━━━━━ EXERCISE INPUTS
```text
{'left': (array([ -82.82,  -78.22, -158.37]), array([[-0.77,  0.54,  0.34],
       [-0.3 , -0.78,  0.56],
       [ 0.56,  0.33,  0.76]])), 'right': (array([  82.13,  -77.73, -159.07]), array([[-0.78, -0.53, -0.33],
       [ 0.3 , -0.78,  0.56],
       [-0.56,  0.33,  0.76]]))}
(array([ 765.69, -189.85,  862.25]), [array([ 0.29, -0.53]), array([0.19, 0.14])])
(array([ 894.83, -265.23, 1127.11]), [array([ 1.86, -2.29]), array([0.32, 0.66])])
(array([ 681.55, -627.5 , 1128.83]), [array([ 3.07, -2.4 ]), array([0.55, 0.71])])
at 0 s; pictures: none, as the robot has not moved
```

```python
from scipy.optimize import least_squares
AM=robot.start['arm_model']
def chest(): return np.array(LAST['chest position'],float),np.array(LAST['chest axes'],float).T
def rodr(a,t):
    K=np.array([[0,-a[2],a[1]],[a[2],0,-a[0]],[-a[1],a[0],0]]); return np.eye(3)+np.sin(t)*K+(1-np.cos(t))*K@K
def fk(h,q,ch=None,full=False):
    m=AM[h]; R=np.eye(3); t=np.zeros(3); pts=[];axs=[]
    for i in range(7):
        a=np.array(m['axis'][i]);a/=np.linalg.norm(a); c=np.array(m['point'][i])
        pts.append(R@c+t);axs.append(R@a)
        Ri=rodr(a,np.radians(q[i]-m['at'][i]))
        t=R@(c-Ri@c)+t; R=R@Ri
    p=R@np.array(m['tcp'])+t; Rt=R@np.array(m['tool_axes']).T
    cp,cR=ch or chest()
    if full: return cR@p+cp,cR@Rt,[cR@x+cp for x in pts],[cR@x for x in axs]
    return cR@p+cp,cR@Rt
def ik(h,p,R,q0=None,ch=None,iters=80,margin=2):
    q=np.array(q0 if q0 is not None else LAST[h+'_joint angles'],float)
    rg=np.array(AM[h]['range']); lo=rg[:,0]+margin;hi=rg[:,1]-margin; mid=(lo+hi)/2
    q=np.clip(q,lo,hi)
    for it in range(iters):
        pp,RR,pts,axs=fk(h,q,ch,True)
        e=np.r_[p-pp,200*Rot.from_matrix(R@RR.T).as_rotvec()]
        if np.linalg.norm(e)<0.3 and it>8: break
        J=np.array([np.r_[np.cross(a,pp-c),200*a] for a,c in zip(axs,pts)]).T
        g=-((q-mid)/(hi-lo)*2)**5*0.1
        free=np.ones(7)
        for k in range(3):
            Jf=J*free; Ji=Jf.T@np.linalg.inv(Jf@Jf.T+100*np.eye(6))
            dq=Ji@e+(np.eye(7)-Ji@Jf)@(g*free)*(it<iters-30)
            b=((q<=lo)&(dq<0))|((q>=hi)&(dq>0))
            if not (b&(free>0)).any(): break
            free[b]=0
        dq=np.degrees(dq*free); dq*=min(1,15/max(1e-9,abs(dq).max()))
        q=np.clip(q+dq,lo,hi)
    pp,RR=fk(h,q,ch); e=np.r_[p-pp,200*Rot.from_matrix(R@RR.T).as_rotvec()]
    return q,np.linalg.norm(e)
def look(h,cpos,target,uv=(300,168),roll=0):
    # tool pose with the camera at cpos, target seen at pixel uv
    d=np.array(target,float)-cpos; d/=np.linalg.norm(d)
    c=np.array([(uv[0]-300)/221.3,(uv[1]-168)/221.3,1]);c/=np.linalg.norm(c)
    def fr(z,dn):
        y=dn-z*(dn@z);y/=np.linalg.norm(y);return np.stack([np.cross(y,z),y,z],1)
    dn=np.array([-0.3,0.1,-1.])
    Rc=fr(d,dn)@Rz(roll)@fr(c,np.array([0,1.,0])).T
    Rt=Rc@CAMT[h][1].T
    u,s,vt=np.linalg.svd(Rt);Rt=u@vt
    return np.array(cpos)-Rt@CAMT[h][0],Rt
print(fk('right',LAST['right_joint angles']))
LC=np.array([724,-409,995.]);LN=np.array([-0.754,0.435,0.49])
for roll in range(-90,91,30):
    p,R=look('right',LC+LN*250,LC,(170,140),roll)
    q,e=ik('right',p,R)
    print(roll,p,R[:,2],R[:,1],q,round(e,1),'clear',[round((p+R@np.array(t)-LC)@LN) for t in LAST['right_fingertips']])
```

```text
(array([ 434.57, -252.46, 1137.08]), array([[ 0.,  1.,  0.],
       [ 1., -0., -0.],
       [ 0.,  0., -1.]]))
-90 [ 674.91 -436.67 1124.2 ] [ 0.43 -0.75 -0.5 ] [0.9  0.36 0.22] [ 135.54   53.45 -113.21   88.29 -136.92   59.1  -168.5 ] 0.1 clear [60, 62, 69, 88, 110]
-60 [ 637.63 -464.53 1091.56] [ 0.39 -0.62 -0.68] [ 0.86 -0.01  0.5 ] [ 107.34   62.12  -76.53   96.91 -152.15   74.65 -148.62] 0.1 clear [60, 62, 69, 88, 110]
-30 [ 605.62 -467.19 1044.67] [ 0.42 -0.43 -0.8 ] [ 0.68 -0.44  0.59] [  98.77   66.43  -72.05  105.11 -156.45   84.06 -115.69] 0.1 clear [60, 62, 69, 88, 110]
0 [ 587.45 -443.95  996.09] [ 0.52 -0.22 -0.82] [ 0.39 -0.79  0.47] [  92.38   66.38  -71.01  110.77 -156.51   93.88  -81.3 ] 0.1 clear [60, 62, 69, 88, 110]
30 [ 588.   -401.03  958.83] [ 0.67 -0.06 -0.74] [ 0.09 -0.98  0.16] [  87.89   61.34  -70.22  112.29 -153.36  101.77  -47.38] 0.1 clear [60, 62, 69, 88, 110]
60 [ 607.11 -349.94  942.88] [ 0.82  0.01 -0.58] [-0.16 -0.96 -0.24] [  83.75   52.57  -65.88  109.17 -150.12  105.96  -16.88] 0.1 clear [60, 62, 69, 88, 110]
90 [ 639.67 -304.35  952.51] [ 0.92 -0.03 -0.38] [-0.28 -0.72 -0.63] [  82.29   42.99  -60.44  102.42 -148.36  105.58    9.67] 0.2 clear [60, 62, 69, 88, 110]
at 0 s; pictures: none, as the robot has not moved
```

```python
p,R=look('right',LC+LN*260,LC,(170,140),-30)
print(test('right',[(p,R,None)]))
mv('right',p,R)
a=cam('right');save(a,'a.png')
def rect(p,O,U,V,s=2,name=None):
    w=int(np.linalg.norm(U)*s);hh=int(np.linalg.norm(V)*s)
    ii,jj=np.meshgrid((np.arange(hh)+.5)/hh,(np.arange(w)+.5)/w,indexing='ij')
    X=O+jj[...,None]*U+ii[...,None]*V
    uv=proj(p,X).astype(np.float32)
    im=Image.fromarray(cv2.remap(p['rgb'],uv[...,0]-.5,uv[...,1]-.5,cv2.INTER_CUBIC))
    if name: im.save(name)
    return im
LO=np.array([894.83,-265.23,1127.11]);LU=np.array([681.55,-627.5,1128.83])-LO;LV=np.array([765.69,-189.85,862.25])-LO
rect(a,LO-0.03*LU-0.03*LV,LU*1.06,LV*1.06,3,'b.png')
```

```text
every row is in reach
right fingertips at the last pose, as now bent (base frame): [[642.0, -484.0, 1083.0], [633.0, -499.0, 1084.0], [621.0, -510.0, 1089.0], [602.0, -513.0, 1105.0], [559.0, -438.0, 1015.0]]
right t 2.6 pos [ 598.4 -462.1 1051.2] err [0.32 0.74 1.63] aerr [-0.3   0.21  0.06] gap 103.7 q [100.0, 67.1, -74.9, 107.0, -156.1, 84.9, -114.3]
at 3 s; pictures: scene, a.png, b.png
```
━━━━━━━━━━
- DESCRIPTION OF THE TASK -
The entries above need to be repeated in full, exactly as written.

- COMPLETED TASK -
```text
{'left': (array([ -82.82,  -78.22, -158.37]), array([[-0.77,  0.54,  0.34],
       [-0.3 , -0.78,  0.56],
       [ 0.56,  0.33,  0.76]])), 'right': (array([  82.13,  -77.73, -159.07]), array([[-0.78, -0.53, -0.33],
       [ 0.3 , -0.78,  0.56],
       [-0.56,  0.33,  0.76]]))}
(array([ 765.69, -189.85,  862.25]), [array([ 0.29, -0.53]), array([0.19, 0.14])])
(array([ 894.83, -265.23, 1127.11]), [array([ 1.86, -2.29]), array([0.32, 0.66])])
(array([ 681.55, -627.5 , 1128.83]), [array([ 3.07, -2.4 ]), array([0.55, 0.71])])
at 0 s; pictures: none, as the robot has not moved
```

```python
from scipy.optimize import least_squares
AM=robot.start['arm_model']
def chest(): return np.array(LAST['chest position'],float),np.array(LAST['chest axes'],float).T
def rodr(a,t):
    K=np.array([[0,-a[2],a[1]],[a[2],0,-a[0]],[-a[1],a[0],0]]); return np.eye(3)+np.sin(t)*K+(1-np.cos(t))*K@K
def fk(h,q,ch=None,full=False):
    m=AM[h]; R=np.eye(3); t=np.zeros(3); pts=[];axs=[]
    for i in range(7):
        a=np.array(m['axis'][i]);a/=np.linalg.norm(a); c=np.array(m['point'][i])
        pts.append(R@c+t);axs.append(R@a)
        Ri=rodr(a,np.radians(q[i]-m['at'][i]))
        t=R@(c-Ri@c)+t; R=R@Ri
    p=R@np.array(m['tcp'])+t; Rt=R@np.array(m['tool_axes']).T
    cp,cR=ch or chest()
    if full: return cR@p+cp,cR@Rt,[cR@x+cp for x in pts],[cR@x for x in axs]
    return cR@p+cp,cR@Rt
def ik(h,p,R,q0=None,ch=None,iters=80,margin=2):
    q=np.array(q0 if q0 is not None else LAST[h+'_joint angles'],float)
    rg=np.array(AM[h]['range']); lo=rg[:,0]+margin;hi=rg[:,1]-margin; mid=(lo+hi)/2
    q=np.clip(q,lo,hi)
    for it in range(iters):
        pp,RR,pts,axs=fk(h,q,ch,True)
        e=np.r_[p-pp,200*Rot.from_matrix(R@RR.T).as_rotvec()]
        if np.linalg.norm(e)<0.3 and it>8: break
        J=np.array([np.r_[np.cross(a,pp-c),200*a] for a,c in zip(axs,pts)]).T
        g=-((q-mid)/(hi-lo)*2)**5*0.1
        free=np.ones(7)
        for k in range(3):
            Jf=J*free; Ji=Jf.T@np.linalg.inv(Jf@Jf.T+100*np.eye(6))
            dq=Ji@e+(np.eye(7)-Ji@Jf)@(g*free)*(it<iters-30)
            b=((q<=lo)&(dq<0))|((q>=hi)&(dq>0))
            if not (b&(free>0)).any(): break
            free[b]=0
        dq=np.degrees(dq*free); dq*=min(1,15/max(1e-9,abs(dq).max()))
        q=np.clip(q+dq,lo,hi)
    pp,RR=fk(h,q,ch); e=np.r_[p-pp,200*Rot.from_matrix(R@RR.T).as_rotvec()]
    return q,np.linalg.norm(e)
def look(h,cpos,target,uv=(300,168),roll=0):
    # tool pose with the camera at cpos, target seen at pixel uv
    d=np.array(target,float)-cpos; d/=np.linalg.norm(d)
    c=np.array([(uv[0]-300)/221.3,(uv[1]-168)/221.3,1]);c/=np.linalg.norm(c)
    def fr(z,dn):
        y=dn-z*(dn@z);y/=np.linalg.norm(y);return np.stack([np.cross(y,z),y,z],1)
    dn=np.array([-0.3,0.1,-1.])
    Rc=fr(d,dn)@Rz(roll)@fr(c,np.array([0,1.,0])).T
    Rt=Rc@CAMT[h][1].T
    u,s,vt=np.linalg.svd(Rt);Rt=u@vt
    return np.array(cpos)-Rt@CAMT[h][0],Rt
print(fk('right',LAST['right_joint angles']))
LC=np.array([724,-409,995.]);LN=np.array([-0.754,0.435,0.49])
for roll in range(-90,91,30):
    p,R=look('right',LC+LN*250,LC,(170,140),roll)
    q,e=ik('right',p,R)
    print(roll,p,R[:,2],R[:,1],q,round(e,1),'clear',[round((p+R@np.array(t)-LC)@LN) for t in LAST['right_fingertips']])
```

```text
(array([ 434.57, -252.46, 1137.08]), array([[ 0.,  1.,  0.],
       [ 1., -0., -0.],
       [ 0.,  0., -1.]]))
-90 [ 674.91 -436.67 1124.2 ] [ 0.43 -0.75 -0.5 ] [0.9  0.36 0.22] [ 135.54   53.45 -113.21   88.29 -136.92   59.1  -168.5 ] 0.1 clear [60, 62, 69, 88, 110]
-60 [ 637.63 -464.53 1091.56] [ 0.39 -0.62 -0.68] [ 0.86 -0.01  0.5 ] [ 107.34   62.12  -76.53   96.91 -152.15   74.65 -148.62] 0.1 clear [60, 62, 69, 88, 110]
-30 [ 605.62 -467.19 1044.67] [ 0.42 -0.43 -0.8 ] [ 0.68 -0.44  0.59] [  98.77   66.43  -72.05  105.11 -156.45   84.06 -115.69] 0.1 clear [60, 62, 69, 88, 110]
0 [ 587.45 -443.95  996.09] [ 0.52 -0.22 -0.82] [ 0.39 -0.79  0.47] [  92.38   66.38  -71.01  110.77 -156.51   93.88  -81.3 ] 0.1 clear [60, 62, 69, 88, 110]
30 [ 588.   -401.03  958.83] [ 0.67 -0.06 -0.74] [ 0.09 -0.98  0.16] [  87.89   61.34  -70.22  112.29 -153.36  101.77  -47.38] 0.1 clear [60, 62, 69, 88, 110]
60 [ 607.11 -349.94  942.88] [ 0.82  0.01 -0.58] [-0.16 -0.96 -0.24] [  83.75   52.57  -65.88  109.17 -150.12  105.96  -16.88] 0.1 clear [60, 62, 69, 88, 110]
90 [ 639.67 -304.35  952.51] [ 0.92 -0.03 -0.38] [-0.28 -0.72 -0.63] [  82.29   42.99  -60.44  102.42 -148.36  105.58    9.67] 0.2 clear [60, 62, 69, 88, 110]
at 0 s; pictures: none, as the robot has not moved
```

```python
p,R=look('right',LC+LN*260,LC,(170,140),-30)
print(test('right',[(p,R,None)]))
mv('right',p,R)
a=cam('right');save(a,'a.png')
def rect(p,O,U,V,s=2,name=None):
    w=int(np.linalg.norm(U)*s);hh=int(np.linalg.norm(V)*s)
    ii,jj=np.meshgrid((np.arange(hh)+.5)/hh,(np.arange(w)+.5)/w,indexing='ij')
    X=O+jj[...,None]*U+ii[...,None]*V
    uv=proj(p,X).astype(np.float32)
    im=Image.fromarray(cv2.remap(p['rgb'],uv[...,0]-.5,uv[...,1]-.5,cv2.INTER_CUBIC))
    if name: im.save(name)
    return im
LO=np.array([894.83,-265.23,1127.11]);LU=np.array([681.55,-627.5,1128.83])-LO;LV=np.array([765.69,-189.85,862.25])-LO
rect(a,LO-0.03*LU-0.03*LV,LU*1.06,LV*1.06,3,'b.png')
```

```text
every row is in reach
right fingertips at the last pose, as now bent (base frame): [[642.0, -484.0, 1083.0], [633.0, -499.0, 1084.0], [621.0, -510.0, 1089.0], [602.0, -513.0, 1105.0], [559.0, -438.0, 1015.0]]
right t 2.6 pos [ 598.4 -462.1 1051.2] err [0.32 0.74 1.63] aerr [-0.3   0.21  0.06] gap 103.7 q [100.0, 67.1, -74.9, 107.0, -156.1, 84.9, -114.3]
at 3 s; pictures: scene, a.png, b.png
```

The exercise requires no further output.